Es zeigte sich, dass sowohl für Frauen als auch für Männer die Wahrnehmung von Kolleginnen oder Kollegen vom eigenen Geschlecht abhing; die positivere und stärkere Wahrnehmung von Frauen gegenüber Frauen gibt es zwar auch, jedoch in deutlich geringerem Ausmaß: Die positivere Wahrnehmung unter Frauen verbesserte den Durchschnitt der geschätzten Noten um vier Prozent, bei Männern waren es hingegen 76 Prozent.
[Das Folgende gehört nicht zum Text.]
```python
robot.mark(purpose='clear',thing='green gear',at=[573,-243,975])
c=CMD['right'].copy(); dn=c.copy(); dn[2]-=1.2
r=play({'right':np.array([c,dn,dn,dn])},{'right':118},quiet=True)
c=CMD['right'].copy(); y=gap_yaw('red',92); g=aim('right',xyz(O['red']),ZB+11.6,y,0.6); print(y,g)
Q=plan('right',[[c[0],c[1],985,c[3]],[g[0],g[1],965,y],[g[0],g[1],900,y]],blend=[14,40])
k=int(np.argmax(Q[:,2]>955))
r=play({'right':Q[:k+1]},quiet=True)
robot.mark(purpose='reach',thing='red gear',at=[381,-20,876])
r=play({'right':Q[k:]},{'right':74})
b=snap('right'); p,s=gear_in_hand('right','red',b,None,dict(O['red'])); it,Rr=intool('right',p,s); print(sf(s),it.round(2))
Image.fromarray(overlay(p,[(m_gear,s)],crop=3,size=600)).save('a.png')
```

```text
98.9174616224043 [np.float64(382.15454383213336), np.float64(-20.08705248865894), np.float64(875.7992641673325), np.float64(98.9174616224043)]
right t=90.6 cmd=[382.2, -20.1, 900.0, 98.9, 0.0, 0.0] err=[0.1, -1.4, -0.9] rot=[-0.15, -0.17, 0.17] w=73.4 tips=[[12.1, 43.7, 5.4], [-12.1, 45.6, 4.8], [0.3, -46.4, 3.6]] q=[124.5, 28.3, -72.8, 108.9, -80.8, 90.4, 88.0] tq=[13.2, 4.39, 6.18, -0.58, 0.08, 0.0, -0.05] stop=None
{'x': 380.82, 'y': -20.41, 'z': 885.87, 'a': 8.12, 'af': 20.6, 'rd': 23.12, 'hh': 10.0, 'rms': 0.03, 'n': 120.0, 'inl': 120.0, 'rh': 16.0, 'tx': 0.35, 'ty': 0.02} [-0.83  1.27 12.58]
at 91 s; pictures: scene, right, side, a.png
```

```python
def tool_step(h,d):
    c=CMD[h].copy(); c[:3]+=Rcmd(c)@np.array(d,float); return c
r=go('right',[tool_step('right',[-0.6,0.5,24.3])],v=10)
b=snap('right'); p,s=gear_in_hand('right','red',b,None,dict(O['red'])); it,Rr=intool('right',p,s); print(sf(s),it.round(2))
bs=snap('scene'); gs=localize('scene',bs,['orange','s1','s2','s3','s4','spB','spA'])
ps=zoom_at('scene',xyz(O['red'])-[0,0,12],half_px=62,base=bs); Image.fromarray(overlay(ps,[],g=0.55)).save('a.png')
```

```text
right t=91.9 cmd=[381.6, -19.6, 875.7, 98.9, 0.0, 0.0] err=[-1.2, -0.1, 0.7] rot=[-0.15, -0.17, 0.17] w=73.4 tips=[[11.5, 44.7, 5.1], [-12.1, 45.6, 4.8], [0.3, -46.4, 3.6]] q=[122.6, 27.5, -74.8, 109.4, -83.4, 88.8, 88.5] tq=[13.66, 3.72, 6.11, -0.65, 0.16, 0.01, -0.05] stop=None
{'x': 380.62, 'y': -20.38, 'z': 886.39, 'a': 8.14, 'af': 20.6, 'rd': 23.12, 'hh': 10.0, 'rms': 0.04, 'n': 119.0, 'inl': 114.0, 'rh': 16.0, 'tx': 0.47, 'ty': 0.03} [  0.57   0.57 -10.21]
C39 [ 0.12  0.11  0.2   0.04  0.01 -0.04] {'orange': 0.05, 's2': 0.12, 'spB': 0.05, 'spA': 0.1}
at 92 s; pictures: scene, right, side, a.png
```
Auch die Wahl des "Stars" des jeweiligen Kurses fiel deutlich öfter auf einen Studenten. In zwei Klassen waren die ersten vier Plätze der nominierten "Stars" von Männern besetzt, in der dritten Klasse waren ebenfalls die ersten drei Plätze der nominierten "Stars" männlich.

Die Studie konnte zeigen, dass Studentinnen mit demselben Leistungslevel wie Studenten eher übersehen werden und trotz ihrer Fachkenntnisse nicht denselben Status in der Wahrnehmung ihrer Kollegen erreichen.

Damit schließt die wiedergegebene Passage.